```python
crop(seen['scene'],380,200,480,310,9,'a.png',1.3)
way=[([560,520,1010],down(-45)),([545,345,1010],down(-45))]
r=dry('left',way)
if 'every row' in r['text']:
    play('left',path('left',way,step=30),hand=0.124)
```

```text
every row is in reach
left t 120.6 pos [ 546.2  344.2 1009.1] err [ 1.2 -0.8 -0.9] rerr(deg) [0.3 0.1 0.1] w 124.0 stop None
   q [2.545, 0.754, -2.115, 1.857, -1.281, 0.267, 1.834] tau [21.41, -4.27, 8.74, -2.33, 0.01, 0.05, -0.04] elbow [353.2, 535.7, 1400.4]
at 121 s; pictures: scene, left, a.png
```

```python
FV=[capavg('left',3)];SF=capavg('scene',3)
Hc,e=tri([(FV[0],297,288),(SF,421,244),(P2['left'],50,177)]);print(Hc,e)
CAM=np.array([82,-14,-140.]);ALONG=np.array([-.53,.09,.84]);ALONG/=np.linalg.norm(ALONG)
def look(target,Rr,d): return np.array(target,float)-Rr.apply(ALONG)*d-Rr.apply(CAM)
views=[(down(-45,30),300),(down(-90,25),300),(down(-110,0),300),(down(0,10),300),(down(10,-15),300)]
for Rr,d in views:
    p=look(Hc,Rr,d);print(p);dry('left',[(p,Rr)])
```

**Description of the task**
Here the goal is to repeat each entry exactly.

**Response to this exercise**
```python
crop(seen['scene'],380,200,480,310,9,'a.png',1.3)
way=[([560,520,1010],down(-45)),([545,345,1010],down(-45))]
r=dry('left',way)
if 'every row' in r['text']:
    play('left',path('left',way,step=30),hand=0.124)
```

```text
every row is in reach
left t 120.6 pos [ 546.2  344.2 1009.1] err [ 1.2 -0.8 -0.9] rerr(deg) [0.3 0.1 0.1] w 124.0 stop None
   q [2.545, 0.754, -2.115, 1.857, -1.281, 0.267, 1.834] tau [21.41, -4.27, 8.74, -2.33, 0.01, 0.05, -0.04] elbow [353.2, 535.7, 1400.4]
at 121 s; pictures: scene, left, a.png
```

```python
FV=[capavg('left',3)];SF=capavg('scene',3)
Hc,e=tri([(FV[0],297,288),(SF,421,244),(P2['left'],50,177)]);print(Hc,e)
CAM=np.array([82,-14,-140.]);ALONG=np.array([-.53,.09,.84]);ALONG/=np.linalg.norm(ALONG)
def look(target,Rr,d): return np.array(target,float)-Rr.apply(ALONG)*d-Rr.apply(CAM)
views=[(down(-45,30),300),(down(-90,25),300),(down(-110,0),300),(down(0,10),300),(down(10,-15),300)]
for Rr,d in views:
    p=look(Hc,Rr,d);print(p);dry('left',[(p,Rr)])
```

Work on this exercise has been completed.